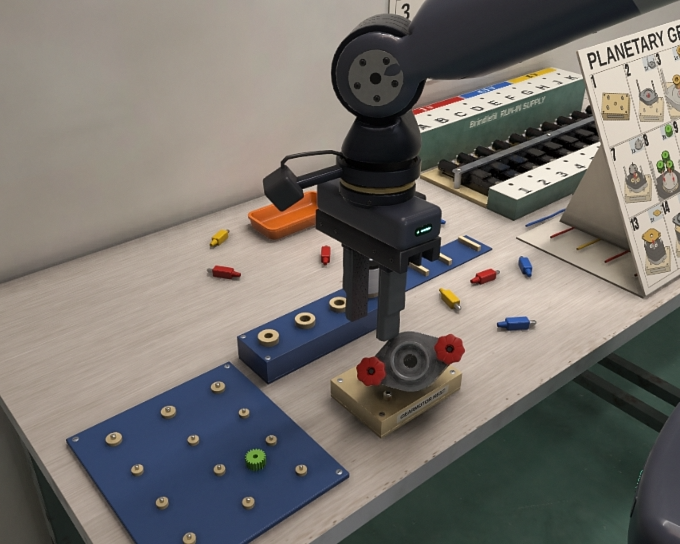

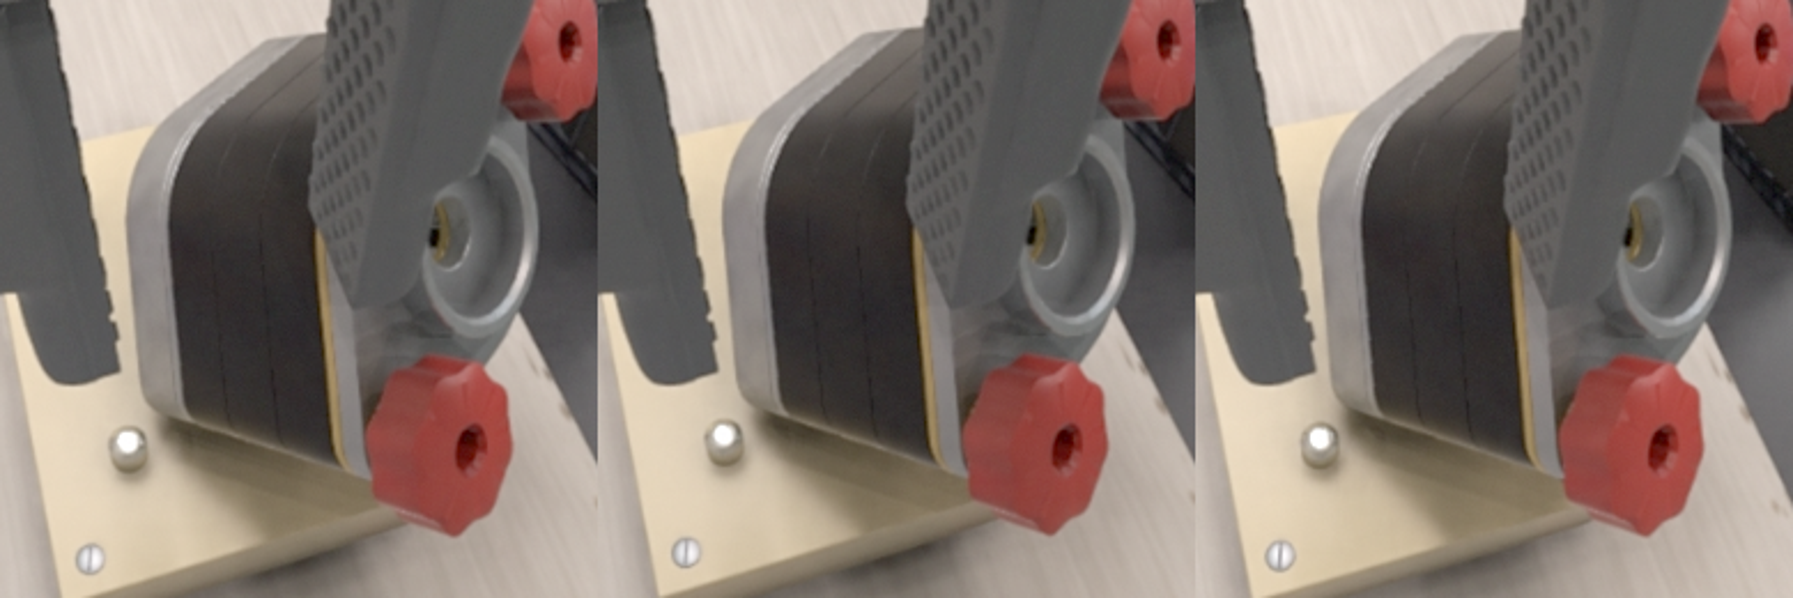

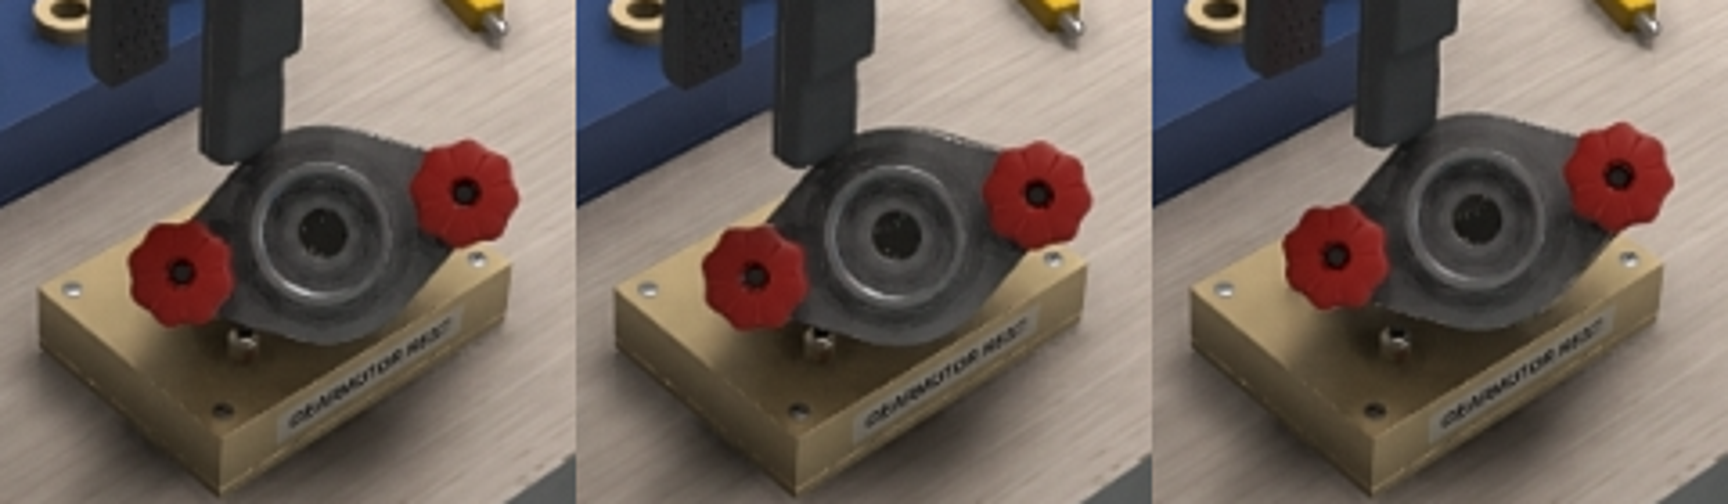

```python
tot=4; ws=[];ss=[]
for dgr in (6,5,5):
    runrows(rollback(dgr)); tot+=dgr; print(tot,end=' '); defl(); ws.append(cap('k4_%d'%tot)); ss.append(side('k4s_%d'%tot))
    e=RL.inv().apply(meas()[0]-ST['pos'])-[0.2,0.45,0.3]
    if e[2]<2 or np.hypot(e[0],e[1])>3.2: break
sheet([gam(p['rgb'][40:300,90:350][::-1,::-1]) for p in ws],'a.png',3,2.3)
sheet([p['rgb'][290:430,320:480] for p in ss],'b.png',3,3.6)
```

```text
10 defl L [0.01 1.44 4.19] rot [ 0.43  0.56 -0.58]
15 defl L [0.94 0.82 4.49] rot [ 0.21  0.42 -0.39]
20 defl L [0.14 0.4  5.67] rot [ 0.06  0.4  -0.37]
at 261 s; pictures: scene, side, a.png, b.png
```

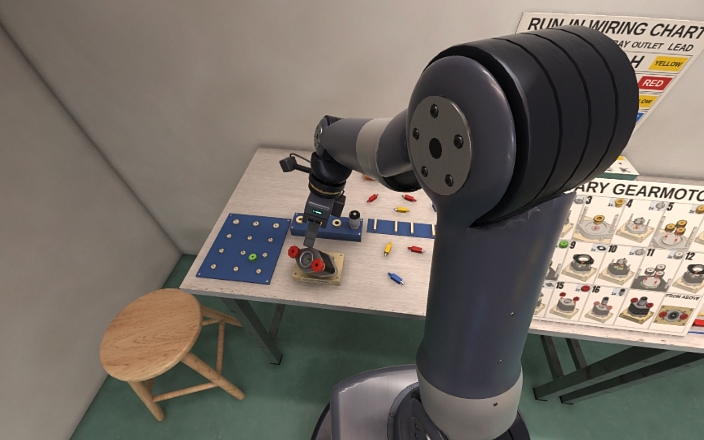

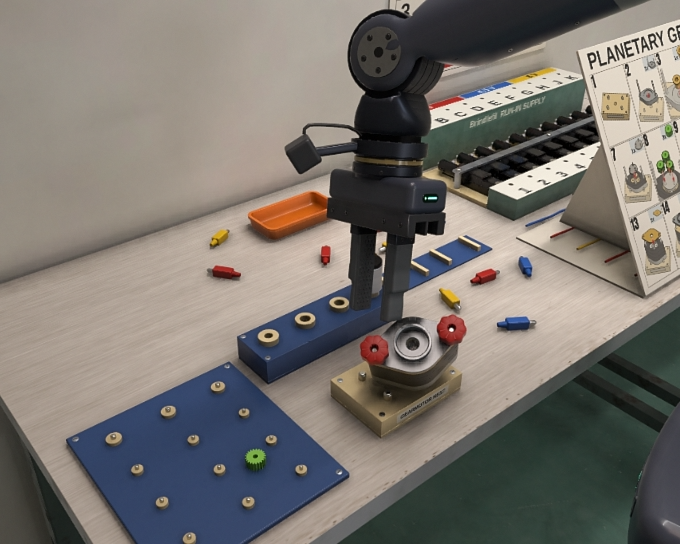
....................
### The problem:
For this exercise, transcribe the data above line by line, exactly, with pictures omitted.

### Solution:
```python
tot=4; ws=[];ss=[]
for dgr in (6,5,5):
    runrows(rollback(dgr)); tot+=dgr; print(tot,end=' '); defl(); ws.append(cap('k4_%d'%tot)); ss.append(side('k4s_%d'%tot))
    e=RL.inv().apply(meas()[0]-ST['pos'])-[0.2,0.45,0.3]
    if e[2]<2 or np.hypot(e[0],e[1])>3.2: break
sheet([gam(p['rgb'][40:300,90:350][::-1,::-1]) for p in ws],'a.png',3,2.3)
sheet([p['rgb'][290:430,320:480] for p in ss],'b.png',3,3.6)
```

```text
10 defl L [0.01 1.44 4.19] rot [ 0.43  0.56 -0.58]
15 defl L [0.94 0.82 4.49] rot [ 0.21  0.42 -0.39]
20 defl L [0.14 0.4  5.67] rot [ 0.06  0.4  -0.37]
at 261 s; pictures: scene, side, a.png, b.png
```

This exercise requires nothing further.